"When you consult 10 vets, you will get 10 different opinions in most cases," I said to the mother and daughter who consulted me on this fine Sunday morning, August 28, 2011. The daughter said the internet recommended me. My surgery was relatively far away for them. "The first vet said she would cut away the "three" mouth growths," the daughter said angrily. "She cut one and sent it to the laboratory. The report said it was not a cancerous growth. So she told me to apply the cream onto the growths in the mouth as they were infections. She said the growths would then disappear."
Well, I had no comment. The histopathological report did not confirm that the growth was cancerous or not.
But the "three" oral tumours have grown much bigger. So they consulted Vet 2 nearby their home. But Vet 2 did not care to excise the growths and so the internet lead them to me on this fine Sunday morning when I was interviewing a fair young lady graduate with first class honours in an Australian University. She wanted to volunteer on weekend to see practice to know whether she would like to study veterinary science.
"These oral tumours are likely to be cancerous," I stated on the fact that the growths grew fast over the last 3 months and the spread to the submandibular lymph nodes and down to the nearby ones.
"Feel this thick cord of 8 cm x 3 cm x 2 cm on either side of the neck from the submandibular lymph nodes," I asked the daughter and mother to place their thumb and forefinger onto the cord. "These are likely to be spread of the cancerous cells from the mouth to the lymph nodes."
"What do you advise about the mouth tumours? Vet 1 should have removed them as promised." the daughter was quite unhappy as the tumours had metastasized and she had already spent $2,000.
I said: "Each vet has his or her own way of handling a case of mouth tumours. Vet schools may teach the vet to do a biopsy first. If the lab results find that the growths are not cancerous, then the owner is informed as to the next step. By then, some cancerous ones will have grown much bigger due to the delay.
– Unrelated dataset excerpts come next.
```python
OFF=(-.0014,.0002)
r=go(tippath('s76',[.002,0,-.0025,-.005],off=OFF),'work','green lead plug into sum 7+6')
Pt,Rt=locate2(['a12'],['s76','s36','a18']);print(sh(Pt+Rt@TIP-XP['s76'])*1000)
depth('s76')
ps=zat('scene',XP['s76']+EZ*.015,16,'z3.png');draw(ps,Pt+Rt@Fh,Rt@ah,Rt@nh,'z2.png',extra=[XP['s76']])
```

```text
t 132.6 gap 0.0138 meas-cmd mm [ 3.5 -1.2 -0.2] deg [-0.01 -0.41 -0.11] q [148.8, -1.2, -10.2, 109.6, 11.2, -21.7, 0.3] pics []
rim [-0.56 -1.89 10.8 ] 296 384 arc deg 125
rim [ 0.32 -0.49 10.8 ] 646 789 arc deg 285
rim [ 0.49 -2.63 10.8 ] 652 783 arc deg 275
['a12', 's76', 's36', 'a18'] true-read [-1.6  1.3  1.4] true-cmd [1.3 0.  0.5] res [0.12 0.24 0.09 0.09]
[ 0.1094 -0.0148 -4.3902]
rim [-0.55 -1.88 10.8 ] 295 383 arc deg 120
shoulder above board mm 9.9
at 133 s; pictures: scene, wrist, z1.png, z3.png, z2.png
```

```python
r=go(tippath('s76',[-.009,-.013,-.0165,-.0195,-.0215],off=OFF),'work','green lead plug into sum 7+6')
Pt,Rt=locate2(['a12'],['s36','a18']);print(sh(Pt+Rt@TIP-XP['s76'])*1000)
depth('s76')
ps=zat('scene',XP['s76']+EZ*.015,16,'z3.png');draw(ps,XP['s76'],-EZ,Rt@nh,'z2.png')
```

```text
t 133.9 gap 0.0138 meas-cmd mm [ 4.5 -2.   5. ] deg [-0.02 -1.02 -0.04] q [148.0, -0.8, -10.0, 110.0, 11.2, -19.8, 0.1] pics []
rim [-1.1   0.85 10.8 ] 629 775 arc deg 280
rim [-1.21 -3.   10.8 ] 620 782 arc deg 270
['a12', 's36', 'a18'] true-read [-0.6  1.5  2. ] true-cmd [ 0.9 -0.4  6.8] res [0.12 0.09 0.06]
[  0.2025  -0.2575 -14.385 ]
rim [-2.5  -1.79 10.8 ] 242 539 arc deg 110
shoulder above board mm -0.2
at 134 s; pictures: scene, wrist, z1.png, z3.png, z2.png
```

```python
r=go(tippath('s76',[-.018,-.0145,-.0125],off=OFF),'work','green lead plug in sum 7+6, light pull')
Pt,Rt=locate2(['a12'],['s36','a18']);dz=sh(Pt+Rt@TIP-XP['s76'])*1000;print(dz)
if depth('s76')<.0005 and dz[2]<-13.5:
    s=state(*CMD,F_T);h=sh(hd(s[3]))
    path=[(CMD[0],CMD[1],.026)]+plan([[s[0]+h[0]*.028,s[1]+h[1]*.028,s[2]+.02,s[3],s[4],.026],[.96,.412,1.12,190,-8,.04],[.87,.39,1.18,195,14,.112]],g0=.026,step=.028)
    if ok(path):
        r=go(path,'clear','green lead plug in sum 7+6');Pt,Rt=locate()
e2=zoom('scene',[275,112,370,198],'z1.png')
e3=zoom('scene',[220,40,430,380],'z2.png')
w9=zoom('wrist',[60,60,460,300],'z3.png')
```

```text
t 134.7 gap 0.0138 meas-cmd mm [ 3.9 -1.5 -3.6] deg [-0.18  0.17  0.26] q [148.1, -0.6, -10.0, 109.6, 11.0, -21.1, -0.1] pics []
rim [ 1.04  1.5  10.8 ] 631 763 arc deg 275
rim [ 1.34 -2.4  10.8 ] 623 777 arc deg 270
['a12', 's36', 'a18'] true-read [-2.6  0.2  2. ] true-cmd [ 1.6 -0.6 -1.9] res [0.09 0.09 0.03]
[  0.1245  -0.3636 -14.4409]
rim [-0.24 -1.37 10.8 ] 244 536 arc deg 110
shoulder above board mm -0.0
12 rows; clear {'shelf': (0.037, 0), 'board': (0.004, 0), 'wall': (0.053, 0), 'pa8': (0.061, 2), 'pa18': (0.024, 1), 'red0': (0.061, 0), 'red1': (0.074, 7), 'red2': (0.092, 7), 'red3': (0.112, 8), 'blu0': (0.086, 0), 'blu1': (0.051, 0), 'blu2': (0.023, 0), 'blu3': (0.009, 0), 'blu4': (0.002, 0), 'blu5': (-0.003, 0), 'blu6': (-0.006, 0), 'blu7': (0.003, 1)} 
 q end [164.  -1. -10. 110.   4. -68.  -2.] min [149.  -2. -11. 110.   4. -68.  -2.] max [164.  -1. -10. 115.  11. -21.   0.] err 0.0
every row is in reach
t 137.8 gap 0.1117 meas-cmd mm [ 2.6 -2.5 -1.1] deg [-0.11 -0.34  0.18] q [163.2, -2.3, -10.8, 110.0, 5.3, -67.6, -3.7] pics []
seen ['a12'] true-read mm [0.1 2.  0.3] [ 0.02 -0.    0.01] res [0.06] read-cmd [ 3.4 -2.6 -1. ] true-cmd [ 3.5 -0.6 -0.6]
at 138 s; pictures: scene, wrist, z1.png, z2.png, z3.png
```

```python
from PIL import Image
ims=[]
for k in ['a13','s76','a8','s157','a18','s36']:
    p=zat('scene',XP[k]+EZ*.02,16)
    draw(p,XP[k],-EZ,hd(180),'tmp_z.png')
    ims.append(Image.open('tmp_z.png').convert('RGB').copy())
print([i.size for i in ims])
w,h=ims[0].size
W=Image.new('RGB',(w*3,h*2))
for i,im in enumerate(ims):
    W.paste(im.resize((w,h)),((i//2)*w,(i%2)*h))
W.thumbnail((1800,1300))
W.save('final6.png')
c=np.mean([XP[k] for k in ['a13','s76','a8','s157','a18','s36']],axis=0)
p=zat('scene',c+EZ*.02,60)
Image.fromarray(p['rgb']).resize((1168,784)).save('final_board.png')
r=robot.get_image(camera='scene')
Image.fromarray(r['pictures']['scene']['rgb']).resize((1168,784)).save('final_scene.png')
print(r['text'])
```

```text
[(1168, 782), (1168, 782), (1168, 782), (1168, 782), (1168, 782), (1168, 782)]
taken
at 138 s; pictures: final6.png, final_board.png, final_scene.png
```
"Unfortunately, tumours don't disappear even if they are not cancerous. In practice, it is best to cut them off when they are small. They interfere with the dog eating, being painful and ulcerated. And smelly. However anaesthesia in old dogs is highly risky and the dog may just die on the operating table. So the vet may not want to operate as deaths of dogs under his or her care badly damage his or her reputation."
The daughter asked: "What are the chances of survival?"
I said: "I estimated around 40% as your dog is emaciated. All skin and bones now. You can see the spine protruding."
The daughter said: "My dog eats a lot and will even eat the other dog's food. The vets don't believe when I say that."
"It is hard to believe. Any dog or person that eats a lot will put on weight. What do you feed?"
"Brown rice and potatoes," she said. "The vet advised against dry dog food as she has skin problems. Her foot pads are licked red and so the vet thinks that my dog is allergic to dry dog food."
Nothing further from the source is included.